Three of the five fasters Inverse interviewed also practice a ketogenic diet, have cut out certain foods (one says he stopped eating unhealthy meals his mother made, for example), or exercise while intermittent fasting, which may contribute to their results.
“Intermittent fasting has become popular over the past five years, and people go for weight loss, but I think that’s mainly just driven by people eating less,” Krista Varady, a professor of nutrition and kinesiology at the University of Illinois, Chicago who studies intermittent fasting, tells Inverse.
Three out of the five fasters also adhere to extremely tight eating windows: 19 hours of fasting and 5 hours of eating, or 20 hours of fasting and 4 hours of eating. One faster also claims to follow the one meal a day or OMAD regime. With only four hours to eat, it’s perhaps impossible to eat much more than one regular meal’s worth of food.
But Longo tells Inverse that this kind of drastic restriction isn’t recommended.

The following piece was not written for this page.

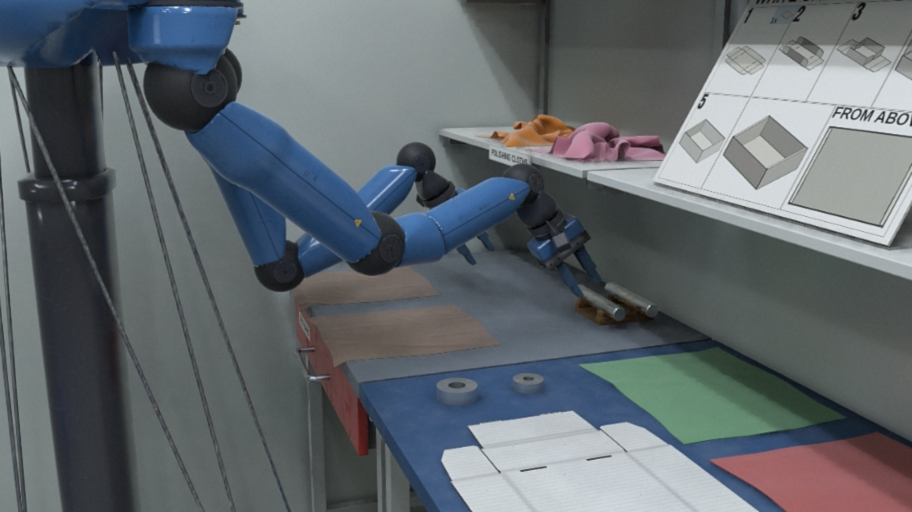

“I think people should stay away from the idea of just eating once a day,” he says. “It’s very, very risky. And in fact, based on the data, problematic.”
He cites a higher risk of gallstone disease and gallbladder operations, which a few studies have pointed to as a side effect of prolonged overnight fasts.
Ultimately, people themselves do not follow the same rigorous, controlled schedules as participants in scientific research. It is reasonable to suspect that what they’re experiencing might be a calorie deficit brought on by the mental game intermittent fasting sets in play.
One of the intermittent fasters Inverse spoke to, Patrick, agrees.
“For me, it’s primarily a form of calorie restriction.”
If you ask fasters, intermittent fasting is not strictly a diet — but you might end up eating less.